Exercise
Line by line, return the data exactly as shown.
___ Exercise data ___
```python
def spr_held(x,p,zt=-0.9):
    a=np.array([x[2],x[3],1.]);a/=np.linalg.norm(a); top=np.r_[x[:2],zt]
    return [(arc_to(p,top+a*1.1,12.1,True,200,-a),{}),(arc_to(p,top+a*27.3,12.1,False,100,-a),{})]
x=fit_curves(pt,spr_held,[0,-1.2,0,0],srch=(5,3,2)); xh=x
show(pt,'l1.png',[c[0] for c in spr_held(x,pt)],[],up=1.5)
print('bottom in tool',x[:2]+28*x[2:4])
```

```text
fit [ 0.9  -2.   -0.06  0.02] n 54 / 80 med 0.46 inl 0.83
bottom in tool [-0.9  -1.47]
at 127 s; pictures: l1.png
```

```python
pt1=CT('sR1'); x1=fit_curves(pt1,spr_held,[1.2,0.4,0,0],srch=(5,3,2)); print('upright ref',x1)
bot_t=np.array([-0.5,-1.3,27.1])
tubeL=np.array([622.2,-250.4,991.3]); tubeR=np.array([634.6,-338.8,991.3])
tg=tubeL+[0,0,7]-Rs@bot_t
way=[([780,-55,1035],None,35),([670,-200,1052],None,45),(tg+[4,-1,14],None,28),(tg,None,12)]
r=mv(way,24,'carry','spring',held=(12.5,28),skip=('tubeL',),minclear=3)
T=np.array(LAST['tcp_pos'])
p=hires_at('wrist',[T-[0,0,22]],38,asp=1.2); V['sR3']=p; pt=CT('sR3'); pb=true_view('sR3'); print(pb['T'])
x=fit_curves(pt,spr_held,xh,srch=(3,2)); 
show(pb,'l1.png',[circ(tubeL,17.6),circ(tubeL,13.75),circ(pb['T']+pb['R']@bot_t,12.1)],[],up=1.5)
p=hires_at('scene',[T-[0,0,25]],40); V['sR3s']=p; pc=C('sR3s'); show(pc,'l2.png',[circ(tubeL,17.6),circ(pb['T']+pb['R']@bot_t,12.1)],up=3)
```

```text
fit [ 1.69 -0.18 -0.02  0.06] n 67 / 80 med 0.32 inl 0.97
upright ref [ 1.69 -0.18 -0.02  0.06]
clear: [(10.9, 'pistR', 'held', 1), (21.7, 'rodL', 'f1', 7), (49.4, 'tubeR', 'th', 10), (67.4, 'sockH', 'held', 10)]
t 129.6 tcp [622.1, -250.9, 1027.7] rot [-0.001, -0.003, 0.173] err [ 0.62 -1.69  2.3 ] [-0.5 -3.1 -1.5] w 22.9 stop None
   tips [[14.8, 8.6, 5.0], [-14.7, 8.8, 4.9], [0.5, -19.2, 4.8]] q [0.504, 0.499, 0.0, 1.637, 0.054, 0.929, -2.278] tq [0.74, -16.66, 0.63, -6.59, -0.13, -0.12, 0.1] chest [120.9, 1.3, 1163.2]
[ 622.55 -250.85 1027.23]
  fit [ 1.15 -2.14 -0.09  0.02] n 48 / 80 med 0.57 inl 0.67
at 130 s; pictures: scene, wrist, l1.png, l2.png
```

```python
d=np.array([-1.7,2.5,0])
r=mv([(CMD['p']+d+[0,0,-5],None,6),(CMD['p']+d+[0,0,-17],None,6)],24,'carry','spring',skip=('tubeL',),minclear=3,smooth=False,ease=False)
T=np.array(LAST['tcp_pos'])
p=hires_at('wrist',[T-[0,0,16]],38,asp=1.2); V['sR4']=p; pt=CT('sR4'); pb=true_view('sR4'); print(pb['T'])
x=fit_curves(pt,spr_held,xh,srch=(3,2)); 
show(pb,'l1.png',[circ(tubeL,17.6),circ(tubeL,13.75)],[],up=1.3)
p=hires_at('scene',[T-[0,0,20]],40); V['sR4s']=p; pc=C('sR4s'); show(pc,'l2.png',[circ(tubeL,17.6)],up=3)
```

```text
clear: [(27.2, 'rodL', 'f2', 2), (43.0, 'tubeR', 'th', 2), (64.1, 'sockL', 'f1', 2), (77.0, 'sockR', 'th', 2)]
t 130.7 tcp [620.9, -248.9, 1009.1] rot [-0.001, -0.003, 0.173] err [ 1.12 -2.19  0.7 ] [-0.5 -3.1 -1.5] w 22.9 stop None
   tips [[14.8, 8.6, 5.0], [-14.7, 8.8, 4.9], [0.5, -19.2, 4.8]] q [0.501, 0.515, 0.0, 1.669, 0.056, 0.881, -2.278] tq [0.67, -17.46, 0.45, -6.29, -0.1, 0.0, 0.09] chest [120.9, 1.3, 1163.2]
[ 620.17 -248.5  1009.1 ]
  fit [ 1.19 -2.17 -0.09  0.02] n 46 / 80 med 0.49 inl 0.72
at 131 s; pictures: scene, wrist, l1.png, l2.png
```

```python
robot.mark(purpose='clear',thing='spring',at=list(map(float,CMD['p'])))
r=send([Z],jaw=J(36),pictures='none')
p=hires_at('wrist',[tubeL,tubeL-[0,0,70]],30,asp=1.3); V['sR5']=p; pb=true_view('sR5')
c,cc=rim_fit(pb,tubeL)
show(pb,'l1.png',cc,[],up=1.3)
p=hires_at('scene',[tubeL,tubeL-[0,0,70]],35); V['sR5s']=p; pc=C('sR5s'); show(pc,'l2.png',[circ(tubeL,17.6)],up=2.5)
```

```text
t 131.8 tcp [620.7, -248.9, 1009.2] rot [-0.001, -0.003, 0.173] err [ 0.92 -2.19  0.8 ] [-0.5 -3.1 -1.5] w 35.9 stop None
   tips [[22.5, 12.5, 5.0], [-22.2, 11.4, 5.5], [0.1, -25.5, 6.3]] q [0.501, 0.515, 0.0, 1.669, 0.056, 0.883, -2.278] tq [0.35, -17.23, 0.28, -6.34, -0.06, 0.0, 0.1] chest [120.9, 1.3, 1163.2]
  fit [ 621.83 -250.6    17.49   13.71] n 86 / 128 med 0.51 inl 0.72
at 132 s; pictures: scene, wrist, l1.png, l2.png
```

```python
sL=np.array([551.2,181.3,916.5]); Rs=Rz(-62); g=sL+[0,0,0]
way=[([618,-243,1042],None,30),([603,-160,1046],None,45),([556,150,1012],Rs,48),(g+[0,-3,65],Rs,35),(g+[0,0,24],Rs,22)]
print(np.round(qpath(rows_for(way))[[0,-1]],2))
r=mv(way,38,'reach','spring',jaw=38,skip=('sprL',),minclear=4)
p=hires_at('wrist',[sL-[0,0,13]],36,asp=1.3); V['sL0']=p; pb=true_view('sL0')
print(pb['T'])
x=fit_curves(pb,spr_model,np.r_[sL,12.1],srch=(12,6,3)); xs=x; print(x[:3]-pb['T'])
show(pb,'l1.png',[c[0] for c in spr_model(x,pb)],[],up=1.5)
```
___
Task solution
```python
def spr_held(x,p,zt=-0.9):
    a=np.array([x[2],x[3],1.]);a/=np.linalg.norm(a); top=np.r_[x[:2],zt]
    return [(arc_to(p,top+a*1.1,12.1,True,200,-a),{}),(arc_to(p,top+a*27.3,12.1,False,100,-a),{})]
x=fit_curves(pt,spr_held,[0,-1.2,0,0],srch=(5,3,2)); xh=x
show(pt,'l1.png',[c[0] for c in spr_held(x,pt)],[],up=1.5)
print('bottom in tool',x[:2]+28*x[2:4])
```

```text
fit [ 0.9  -2.   -0.06  0.02] n 54 / 80 med 0.46 inl 0.83
bottom in tool [-0.9  -1.47]
at 127 s; pictures: l1.png
```

```python
pt1=CT('sR1'); x1=fit_curves(pt1,spr_held,[1.2,0.4,0,0],srch=(5,3,2)); print('upright ref',x1)
bot_t=np.array([-0.5,-1.3,27.1])
tubeL=np.array([622.2,-250.4,991.3]); tubeR=np.array([634.6,-338.8,991.3])
tg=tubeL+[0,0,7]-Rs@bot_t
way=[([780,-55,1035],None,35),([670,-200,1052],None,45),(tg+[4,-1,14],None,28),(tg,None,12)]
r=mv(way,24,'carry','spring',held=(12.5,28),skip=('tubeL',),minclear=3)
T=np.array(LAST['tcp_pos'])
p=hires_at('wrist',[T-[0,0,22]],38,asp=1.2); V['sR3']=p; pt=CT('sR3'); pb=true_view('sR3'); print(pb['T'])
x=fit_curves(pt,spr_held,xh,srch=(3,2)); 
show(pb,'l1.png',[circ(tubeL,17.6),circ(tubeL,13.75),circ(pb['T']+pb['R']@bot_t,12.1)],[],up=1.5)
p=hires_at('scene',[T-[0,0,25]],40); V['sR3s']=p; pc=C('sR3s'); show(pc,'l2.png',[circ(tubeL,17.6),circ(pb['T']+pb['R']@bot_t,12.1)],up=3)
```

```text
fit [ 1.69 -0.18 -0.02  0.06] n 67 / 80 med 0.32 inl 0.97
upright ref [ 1.69 -0.18 -0.02  0.06]
clear: [(10.9, 'pistR', 'held', 1), (21.7, 'rodL', 'f1', 7), (49.4, 'tubeR', 'th', 10), (67.4, 'sockH', 'held', 10)]
t 129.6 tcp [622.1, -250.9, 1027.7] rot [-0.001, -0.003, 0.173] err [ 0.62 -1.69  2.3 ] [-0.5 -3.1 -1.5] w 22.9 stop None
   tips [[14.8, 8.6, 5.0], [-14.7, 8.8, 4.9], [0.5, -19.2, 4.8]] q [0.504, 0.499, 0.0, 1.637, 0.054, 0.929, -2.278] tq [0.74, -16.66, 0.63, -6.59, -0.13, -0.12, 0.1] chest [120.9, 1.3, 1163.2]
[ 622.55 -250.85 1027.23]
  fit [ 1.15 -2.14 -0.09  0.02] n 48 / 80 med 0.57 inl 0.67
at 130 s; pictures: scene, wrist, l1.png, l2.png
```

```python
d=np.array([-1.7,2.5,0])
r=mv([(CMD['p']+d+[0,0,-5],None,6),(CMD['p']+d+[0,0,-17],None,6)],24,'carry','spring',skip=('tubeL',),minclear=3,smooth=False,ease=False)
T=np.array(LAST['tcp_pos'])
p=hires_at('wrist',[T-[0,0,16]],38,asp=1.2); V['sR4']=p; pt=CT('sR4'); pb=true_view('sR4'); print(pb['T'])
x=fit_curves(pt,spr_held,xh,srch=(3,2)); 
show(pb,'l1.png',[circ(tubeL,17.6),circ(tubeL,13.75)],[],up=1.3)
p=hires_at('scene',[T-[0,0,20]],40); V['sR4s']=p; pc=C('sR4s'); show(pc,'l2.png',[circ(tubeL,17.6)],up=3)
```

```text
clear: [(27.2, 'rodL', 'f2', 2), (43.0, 'tubeR', 'th', 2), (64.1, 'sockL', 'f1', 2), (77.0, 'sockR', 'th', 2)]
t 130.7 tcp [620.9, -248.9, 1009.1] rot [-0.001, -0.003, 0.173] err [ 1.12 -2.19  0.7 ] [-0.5 -3.1 -1.5] w 22.9 stop None
   tips [[14.8, 8.6, 5.0], [-14.7, 8.8, 4.9], [0.5, -19.2, 4.8]] q [0.501, 0.515, 0.0, 1.669, 0.056, 0.881, -2.278] tq [0.67, -17.46, 0.45, -6.29, -0.1, 0.0, 0.09] chest [120.9, 1.3, 1163.2]
[ 620.17 -248.5  1009.1 ]
  fit [ 1.19 -2.17 -0.09  0.02] n 46 / 80 med 0.49 inl 0.72
at 131 s; pictures: scene, wrist, l1.png, l2.png
```

```python
robot.mark(purpose='clear',thing='spring',at=list(map(float,CMD['p'])))
r=send([Z],jaw=J(36),pictures='none')
p=hires_at('wrist',[tubeL,tubeL-[0,0,70]],30,asp=1.3); V['sR5']=p; pb=true_view('sR5')
c,cc=rim_fit(pb,tubeL)
show(pb,'l1.png',cc,[],up=1.3)
p=hires_at('scene',[tubeL,tubeL-[0,0,70]],35); V['sR5s']=p; pc=C('sR5s'); show(pc,'l2.png',[circ(tubeL,17.6)],up=2.5)
```

```text
t 131.8 tcp [620.7, -248.9, 1009.2] rot [-0.001, -0.003, 0.173] err [ 0.92 -2.19  0.8 ] [-0.5 -3.1 -1.5] w 35.9 stop None
   tips [[22.5, 12.5, 5.0], [-22.2, 11.4, 5.5], [0.1, -25.5, 6.3]] q [0.501, 0.515, 0.0, 1.669, 0.056, 0.883, -2.278] tq [0.35, -17.23, 0.28, -6.34, -0.06, 0.0, 0.1] chest [120.9, 1.3, 1163.2]
  fit [ 621.83 -250.6    17.49   13.71] n 86 / 128 med 0.51 inl 0.72
at 132 s; pictures: scene, wrist, l1.png, l2.png
```

```python
sL=np.array([551.2,181.3,916.5]); Rs=Rz(-62); g=sL+[0,0,0]
way=[([618,-243,1042],None,30),([603,-160,1046],None,45),([556,150,1012],Rs,48),(g+[0,-3,65],Rs,35),(g+[0,0,24],Rs,22)]
print(np.round(qpath(rows_for(way))[[0,-1]],2))
r=mv(way,38,'reach','spring',jaw=38,skip=('sprL',),minclear=4)
p=hires_at('wrist',[sL-[0,0,13]],36,asp=1.3); V['sL0']=p; pb=true_view('sL0')
print(pb['T'])
x=fit_curves(pb,spr_model,np.r_[sL,12.1],srch=(12,6,3)); xs=x; print(x[:3]-pb['T'])
show(pb,'l1.png',[c[0] for c in spr_model(x,pb)],[],up=1.5)
```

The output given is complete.